How CovaSky works
One search, three ways to solve it. Here's everything you need to know to read the results like a pro.
Trip types vs solution modes
These are two different dials, and keeping them apart is the key to the whole tool:
- Trip type describes what your trip is: One way, Round trip, or Multi-city. You choose this when you search.
- Solution mode describes how we solve it: Flights, Stopovers, or Mixed. These appear as tabs on the results page — same trip, three different strategies.
A one-way trip can be solved with a direct flight, a stopover itinerary, or a flight-plus-bus combination. The trip doesn't change; the solution does.
Three steps, start to finish
- 1. Search — enter your origin, destination, dates, and trip type, exactly like any flight search.
- 2. Compare modes — flip between Flights, Stopovers, and Mixed tabs to see how each strategy solves your trip, with prices, times, and trade-offs side by side.
- 3. Verify on partner site — when a route looks right, follow the link to the partner website to check the final price and complete the booking there. We never handle the booking ourselves.
What is a deliberate stopover?
A deliberate stopover is a city stop of roughly 20 to 96 hours built into your itinerary on purpose — long enough to actually see the city, not just its airport. Two trips for the price of (roughly) one.
Some airlines actively encourage this with stopover programmes offering possible perks — discounted or complimentary hotels, city tours, or transit deals. We flag routes where perks are potential, but eligibility always depends on the airline's rules, your fare class, and how the ticket was booked. Always verify eligibility directly with the airline before counting on a perk.
What are Mixed routes?
Mixed routes combine a flight with ground transport via a nearby airport. Instead of flying directly into an expensive airport, you fly to a cheaper one close by and finish the journey by bus or train — think flying into Bratislava and taking a one-hour bus to Vienna. The savings can be dramatic.

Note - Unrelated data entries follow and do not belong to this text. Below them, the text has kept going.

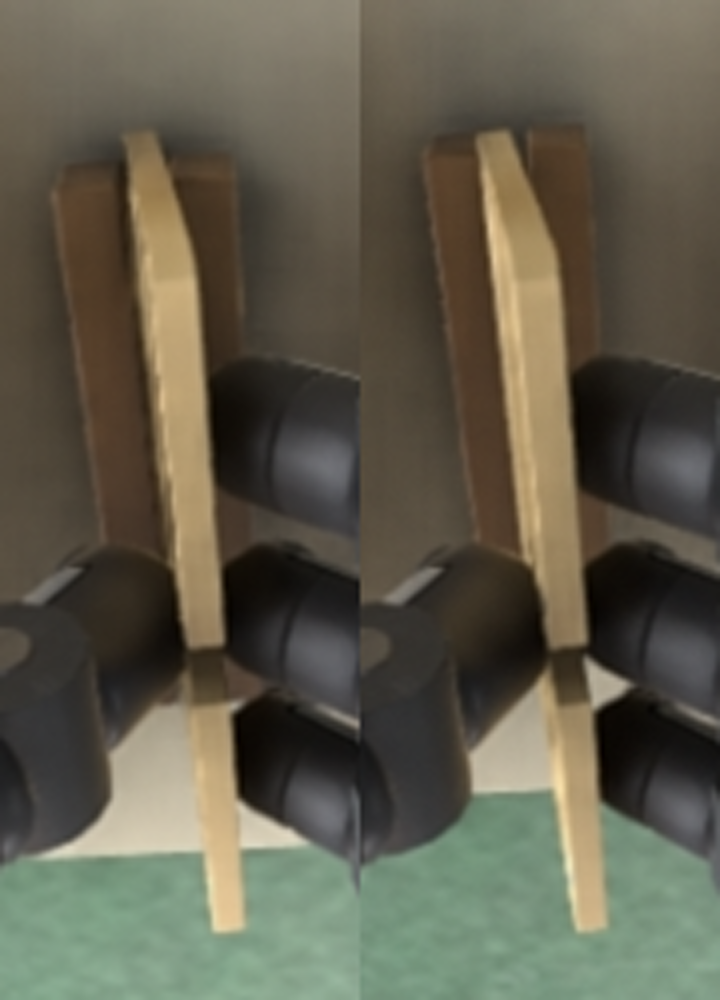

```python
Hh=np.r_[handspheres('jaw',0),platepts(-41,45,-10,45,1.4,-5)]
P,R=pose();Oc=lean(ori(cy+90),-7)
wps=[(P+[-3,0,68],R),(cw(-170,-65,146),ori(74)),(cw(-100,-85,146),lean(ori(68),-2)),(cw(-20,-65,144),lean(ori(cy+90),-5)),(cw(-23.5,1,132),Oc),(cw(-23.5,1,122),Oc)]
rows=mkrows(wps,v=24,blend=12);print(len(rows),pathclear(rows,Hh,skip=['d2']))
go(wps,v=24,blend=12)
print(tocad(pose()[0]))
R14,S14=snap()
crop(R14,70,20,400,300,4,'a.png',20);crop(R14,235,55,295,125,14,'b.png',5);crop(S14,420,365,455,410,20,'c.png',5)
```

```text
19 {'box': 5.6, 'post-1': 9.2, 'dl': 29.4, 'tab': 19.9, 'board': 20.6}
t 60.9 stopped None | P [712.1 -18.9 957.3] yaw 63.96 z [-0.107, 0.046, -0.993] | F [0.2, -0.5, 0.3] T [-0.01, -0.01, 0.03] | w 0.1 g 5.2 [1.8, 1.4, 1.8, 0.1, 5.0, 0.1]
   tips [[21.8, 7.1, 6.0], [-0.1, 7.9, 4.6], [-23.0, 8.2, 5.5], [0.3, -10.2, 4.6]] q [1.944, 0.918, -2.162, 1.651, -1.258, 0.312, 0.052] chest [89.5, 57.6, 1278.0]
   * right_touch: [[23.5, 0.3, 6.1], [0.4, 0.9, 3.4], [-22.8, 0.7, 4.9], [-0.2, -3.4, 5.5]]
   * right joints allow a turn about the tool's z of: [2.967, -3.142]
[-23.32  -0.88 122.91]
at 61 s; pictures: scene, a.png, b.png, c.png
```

The honest trade-off: these are self-transfer itineraries. The airline and the bus operator don't know about each other, so if your flight is late, no one is obliged to hold the bus or rebook you — missed connections are not covered by any airline. We show generous connection buffers and recommend building in slack, but the risk is yours to weigh. Ground transport prices are also partly estimated, since bus and train fares fluctuate — the partner site has the final number.
The open-jaw badge
In multi-city results you may see an "open jaw" badge. It means your itinerary flies into one city and out of another — for example, into Vienna and home from Budapest — leaving a gap you cover on the ground. It's not a separate search type, just a pattern we detect and label so you know the itinerary has a ground gap to plan for.
Why some prices are estimates
Flight routes come from known airline schedules and data sources. Prices shown are estimates — always verify current prices on partner sites before booking. Ground transport fares — buses, trains — often can't be queried in real time for every operator, so where we can't fetch a live fare we show a clearly labelled estimate based on typical prices for that segment. Estimates are for comparison; the final price is always the one on the partner site.
Coming up: Group trips (BETA)
Travelling from different cities and meeting somewhere in the middle? Our Group trip planner — currently in BETA — searches routes for several travellers at once and finds destinations where everyone arrives cheaply. It's early, it's experimental, and it's already fun to play with.
One last reminder
CovaSky finds and compares routes; partners sell them. Final prices, availability, baggage rules, visa requirements, and stopover perk eligibility are always verified on the partner site or with the airline. That division of labour is what keeps our results honest.